The Human Genome Project
The Human Genome Project (HGP) began with a very ambitious goal, which was “to map and sequence the entire human genome--some 3 billion base pairs that make up approximately 80-100,000 genes--and the genomes of related model organisms by the year 2005” (Meslin, Thomson, & Boyer 1997, p. 291). Though the technology to complete the project did not yet exist at the time of its beginning, technology rapidly advanced which allowed its initial goals to be completed in 2003 (“About” 2011, para. 1). The ethical, legal, and social implications of the HGP are of great concern. The advances possible bring into question how what people have learned from the HGP can be used, as well as what should be illegal or what is unethical.

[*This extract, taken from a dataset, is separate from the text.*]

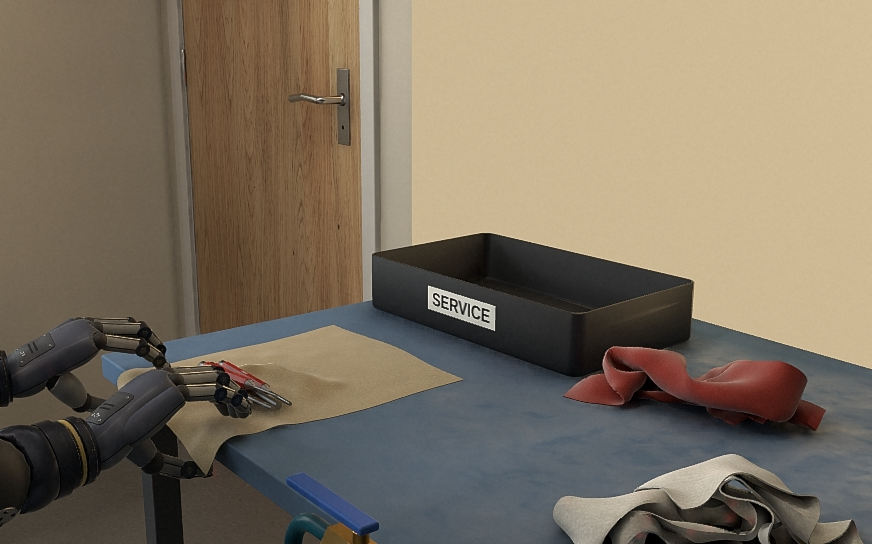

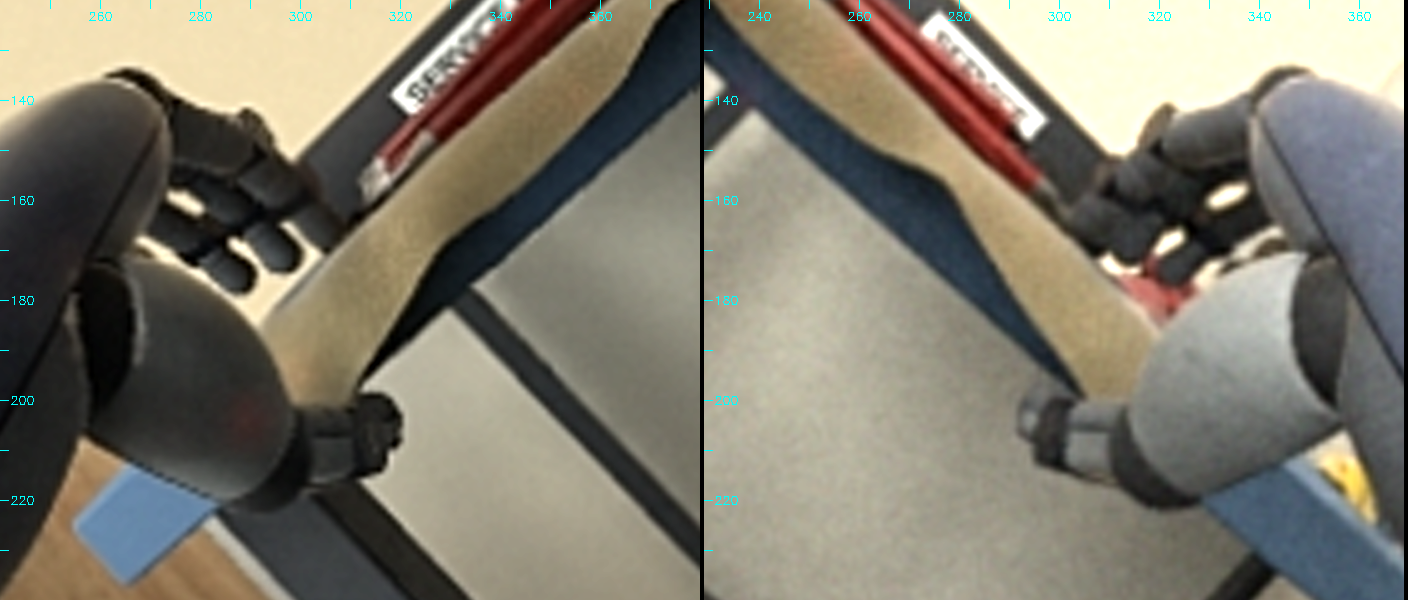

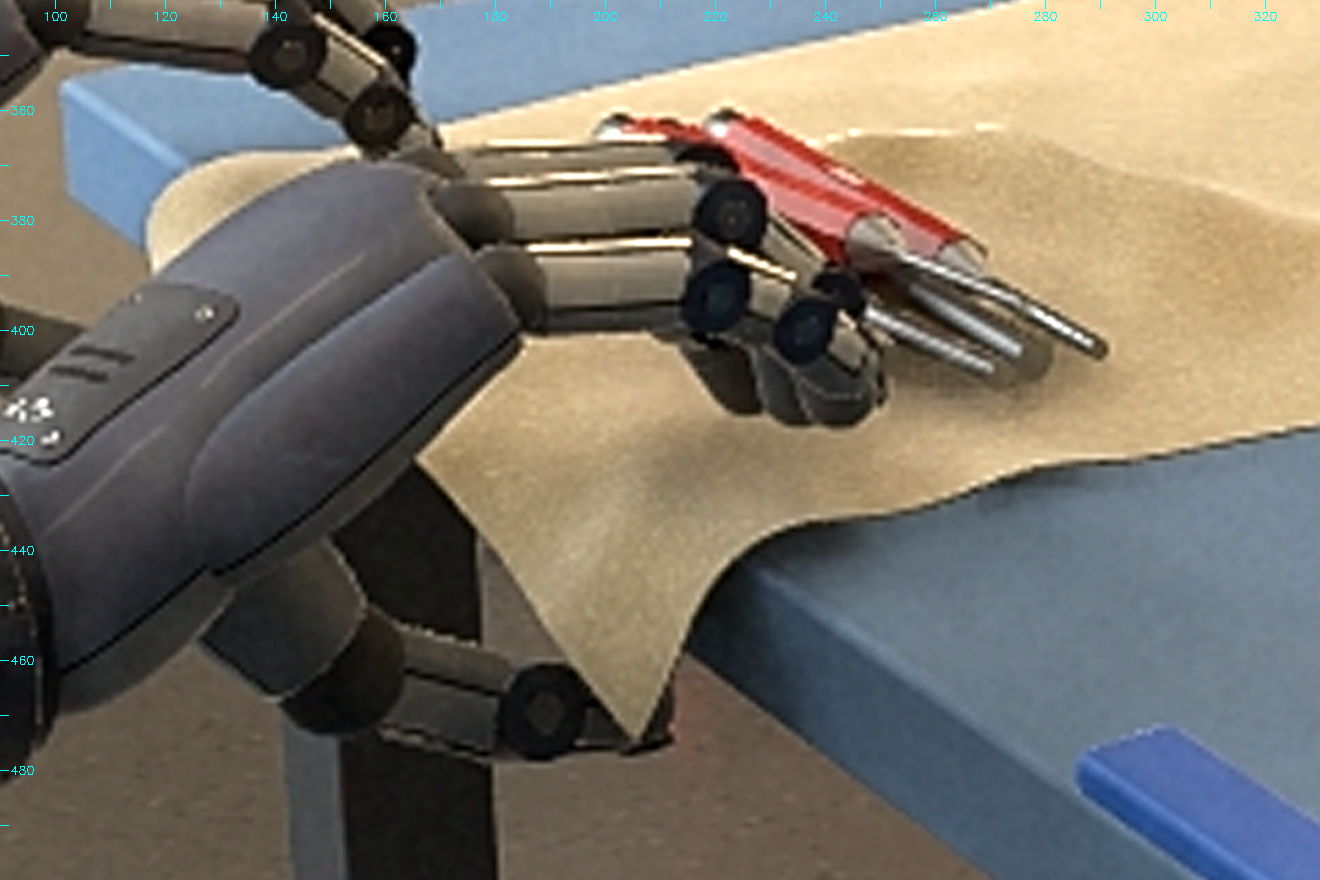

A major social, legal, and ethical issue concerning people about genetic research is discrimination based on genetics. One scenario that is an example of discrimination would be if insurance companies required all possible customers to submit a tissue sample for genetic analysis before providing coverage. In this scenario, a healthy 25 year old female submits her tissue sample, but is denied coverage because her genetic sample shows that she is predisposed to diabetes. Even though she does not currently have diabetes, is in good shape, eats nutritional meals, and is not overweight, the insurance company tells her they cannot take the risk of covering her. Another insurance company she applies to tells her that they will cover her, but because of her gene sample, she will have to pay higher premiums than other customers do.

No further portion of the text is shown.